Key Facts about This Is How It Always Is
  • Full Title: This is How it Always is
  • When Written: 2017
  • Where Written: Seattle, Washington
  • When Published: 2017
  • Literary Period: Contemporary American
  • Genre: Novel
  • Setting: Madison, Wisconsin; Seattle, Washington; Bangkok and Chiang Mai, Thailand
  • Climax: Poppy embraces her true gender identity while living in Thailand, and Penn publishes his book, The Adventures of Grumwald and Princess Stefanie.
  • Antagonist: American society’s traditional gender roles and the discrimination of the LGBTQ community.
  • Point of View: Third-Person Omniscient

Extra Credit for This Is How It Always Is

Giving Back.
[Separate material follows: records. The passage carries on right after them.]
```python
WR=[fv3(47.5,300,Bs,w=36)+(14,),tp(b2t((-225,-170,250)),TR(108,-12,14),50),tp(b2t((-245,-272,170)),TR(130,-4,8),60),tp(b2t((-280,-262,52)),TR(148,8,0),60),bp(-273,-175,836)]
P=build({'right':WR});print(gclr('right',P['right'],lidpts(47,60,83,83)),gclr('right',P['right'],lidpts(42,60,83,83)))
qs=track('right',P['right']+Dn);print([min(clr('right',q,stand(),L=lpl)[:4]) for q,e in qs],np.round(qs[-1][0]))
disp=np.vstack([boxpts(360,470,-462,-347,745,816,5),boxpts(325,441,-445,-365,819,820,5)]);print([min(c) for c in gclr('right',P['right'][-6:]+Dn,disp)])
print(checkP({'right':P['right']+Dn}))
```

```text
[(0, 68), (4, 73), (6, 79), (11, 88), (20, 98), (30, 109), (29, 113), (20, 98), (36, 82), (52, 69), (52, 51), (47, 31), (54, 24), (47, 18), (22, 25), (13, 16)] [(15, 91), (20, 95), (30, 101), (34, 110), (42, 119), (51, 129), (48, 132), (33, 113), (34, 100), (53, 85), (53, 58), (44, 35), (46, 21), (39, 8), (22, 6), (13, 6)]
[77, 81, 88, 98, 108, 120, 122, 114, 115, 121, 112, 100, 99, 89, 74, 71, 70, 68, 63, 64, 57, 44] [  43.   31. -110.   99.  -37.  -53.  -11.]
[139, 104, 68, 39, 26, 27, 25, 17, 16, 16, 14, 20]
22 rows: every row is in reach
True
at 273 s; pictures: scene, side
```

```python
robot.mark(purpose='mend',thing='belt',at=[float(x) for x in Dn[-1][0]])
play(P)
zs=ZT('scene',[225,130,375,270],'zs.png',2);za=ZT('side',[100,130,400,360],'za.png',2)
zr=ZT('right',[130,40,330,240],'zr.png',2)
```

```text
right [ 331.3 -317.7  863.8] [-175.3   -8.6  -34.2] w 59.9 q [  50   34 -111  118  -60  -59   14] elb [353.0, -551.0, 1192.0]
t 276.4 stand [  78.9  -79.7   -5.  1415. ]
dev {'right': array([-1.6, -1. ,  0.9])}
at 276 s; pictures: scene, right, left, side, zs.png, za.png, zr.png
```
Laurie Frankel is a member of Seattle7Writers, an organization of writers in the Pacific Northwest who promote literacy efforts in their communities by creating pocket libraries in shelters, food banks, and prisons.

Rooted in Experience. This is How it Always was inspired by Laurie Frankel’s own transgender daughter, although Frankel admits that there are few similarities between Poppy and her daughter.